Il y a quelques semaines, nous avons interrogé YouTube sur les risques que font peser sur l’industrie musicale une offre de musique gratuite et à la demande devenant une alternative à des services tels que MOG, Rdio, Rhapsody ou Spotify auprès des utilisateurs et des développeurs.

« Vous soulevez des questions intéressantes au sujet de certaines de ces applications » nous a répondu le directeur des partenariats liés aux contenus  Chris Maxcy. « Notre philosophie est la suivante : nous souhaitons rendre notre contenu le plus accessible possible. Nous voulons être la plus grande plateforme de divertissement, et nous pensons l’être déjà. Nous voulons nous assurer que les internautes ont accès aux vidéos par différents moyens…Tout cela est positif mais le risque avec ce principe et le système attenant, c’est que quelques personnes dans le monde abuseront de votre bonté et de l’accessibilité du contenu.

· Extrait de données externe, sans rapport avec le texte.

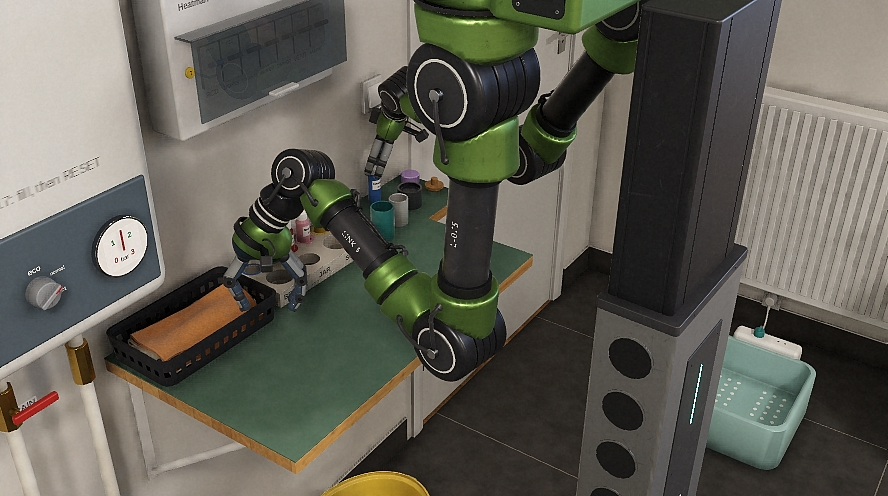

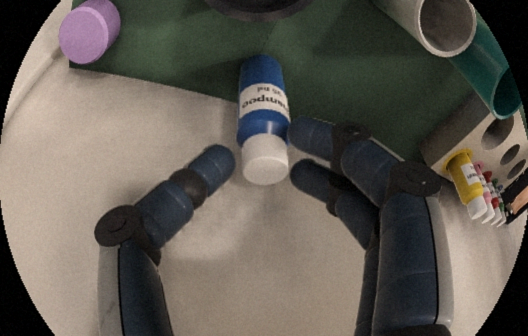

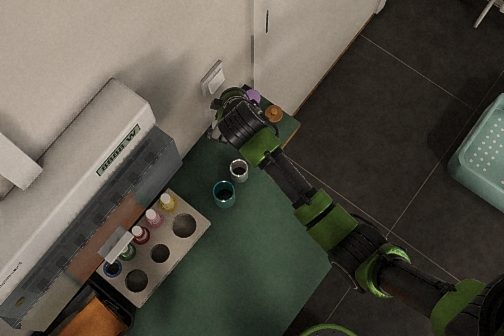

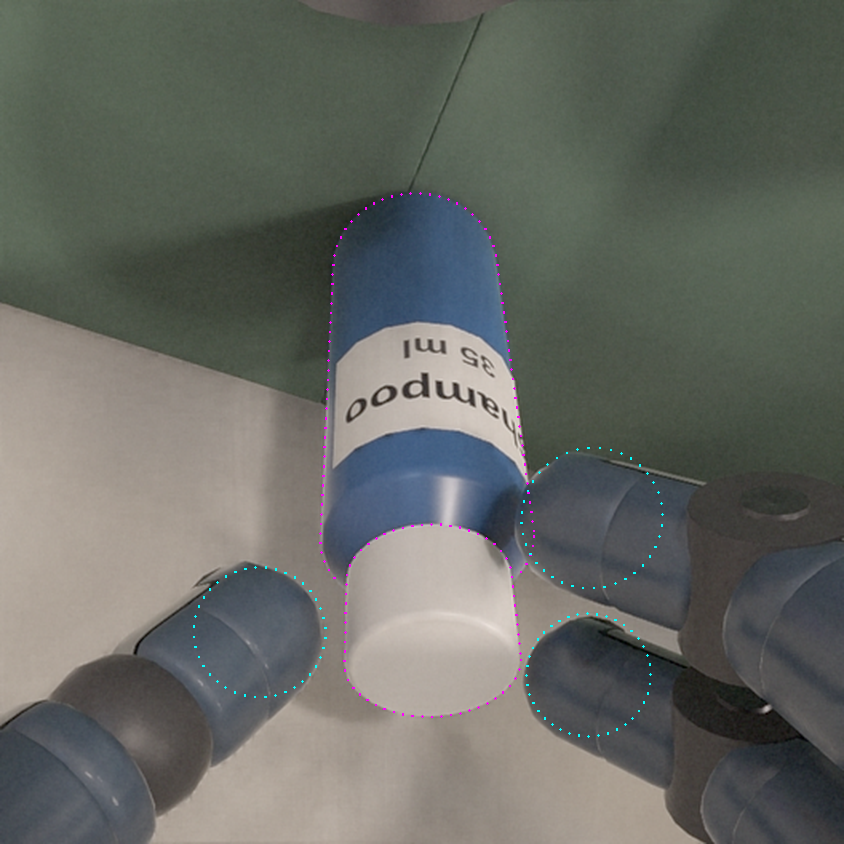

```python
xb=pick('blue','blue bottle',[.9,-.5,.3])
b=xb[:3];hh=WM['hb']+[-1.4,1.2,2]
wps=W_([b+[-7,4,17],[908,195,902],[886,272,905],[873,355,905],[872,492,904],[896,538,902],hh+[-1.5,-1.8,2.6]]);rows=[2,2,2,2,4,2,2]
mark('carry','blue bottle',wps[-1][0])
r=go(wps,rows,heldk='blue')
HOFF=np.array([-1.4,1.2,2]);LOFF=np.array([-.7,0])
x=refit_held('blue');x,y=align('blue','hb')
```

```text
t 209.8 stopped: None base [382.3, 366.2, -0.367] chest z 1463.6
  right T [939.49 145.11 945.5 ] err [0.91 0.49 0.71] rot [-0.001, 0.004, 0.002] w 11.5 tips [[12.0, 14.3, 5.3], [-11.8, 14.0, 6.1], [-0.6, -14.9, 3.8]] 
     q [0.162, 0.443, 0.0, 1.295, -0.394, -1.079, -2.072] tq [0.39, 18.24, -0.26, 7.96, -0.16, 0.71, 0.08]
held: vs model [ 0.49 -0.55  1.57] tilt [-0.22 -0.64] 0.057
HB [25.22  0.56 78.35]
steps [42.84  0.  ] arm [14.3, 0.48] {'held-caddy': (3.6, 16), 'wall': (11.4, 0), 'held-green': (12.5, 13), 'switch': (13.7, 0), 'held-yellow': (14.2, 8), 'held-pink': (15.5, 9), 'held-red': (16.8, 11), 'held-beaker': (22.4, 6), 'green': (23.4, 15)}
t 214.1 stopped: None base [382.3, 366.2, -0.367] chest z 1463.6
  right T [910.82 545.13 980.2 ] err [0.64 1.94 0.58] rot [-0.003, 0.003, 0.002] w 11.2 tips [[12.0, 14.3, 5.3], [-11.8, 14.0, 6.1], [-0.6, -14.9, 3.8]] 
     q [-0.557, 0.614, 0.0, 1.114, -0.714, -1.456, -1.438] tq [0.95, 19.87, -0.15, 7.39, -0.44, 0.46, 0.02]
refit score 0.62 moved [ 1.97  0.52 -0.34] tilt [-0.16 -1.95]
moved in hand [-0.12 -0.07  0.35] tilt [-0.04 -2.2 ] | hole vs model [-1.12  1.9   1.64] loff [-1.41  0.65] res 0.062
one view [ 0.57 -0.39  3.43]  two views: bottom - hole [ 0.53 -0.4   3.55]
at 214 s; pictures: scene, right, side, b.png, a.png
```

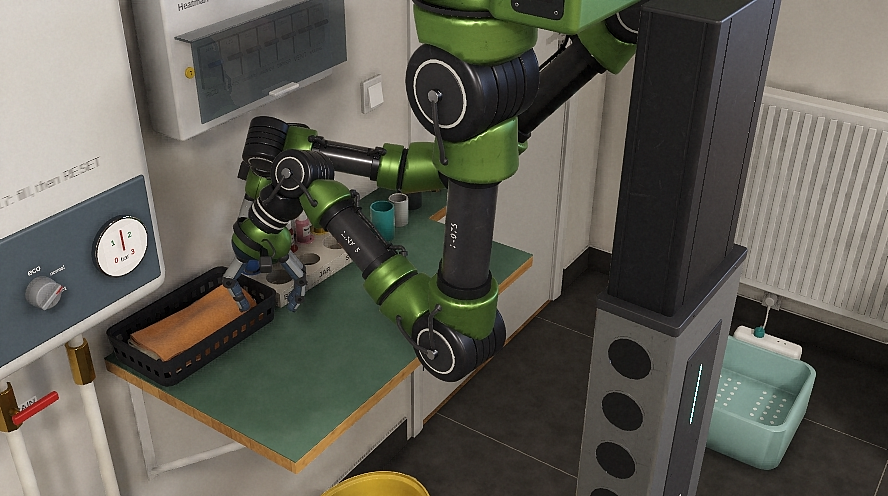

Avec nos APIs, la grande majorité des développeurs respecte nos conditions d’utilisation. »

Sur les 1à vidéos les plus populaires sur YouTube, sept sont musicales

Les conditions d’utilisation de l’API YouTube précisent que les développeurs qui veulent intégrer des morceaux entiers à leur application peuvent le faire seulement s’il s’agit d’applications non commerciales (NB : cette information a été livrée par Farhi lors de l’entretien mais apparemment YouTube autorise l’utilisation de son interface dans une optique commerciale), si les vidéos complètes sont présentées et non seulement la musique qui en est extraite, et si les publicités de YouTube sont prises en compte.

Songza, Muziic et d’autres services n’ont pas respecté ces règles il y a quelques années, suite à quoi YouTube leur a interdit l’accès à son API ou menacé d’interdiction.

« Je pense que les applications intégrant la musique sont une excellente idée et nombre de services sont sérieux. Il est plus intelligent pour un développeur de s’assurer de respecter les conditions d’utilisation que de penser pouvoir les contourner pour accéder à notre plateforme » précise Phil Farhi. « Ils seront obligés de cesser leur activité et l’expérience du consommateur sera mauvaise car il ne pourra plus regarder les vidéos YouTube ».

Il est donc clair que si les développeurs d’applications poussent trop loin leur intégration de YouTube, ils en seront empêchés et YouTube a prouvé par le passé être capable de telles mesures. En revanche le constat que la musique gratuite est aussi rentable que la musique payante prouve que les développeurs devraient inclure les deux options : des vidéos YouTube pour les fans qui ne veulent pas payer pour écouter de la musique et un service d’abonnement tel que Rdio pour ceux qui désirent le faire.

A terme, le véritable bénéficiaire du postulat « la musique gratuite et la musique payante génèrent autant de recettes » pourrait être Spotify, ou même Google.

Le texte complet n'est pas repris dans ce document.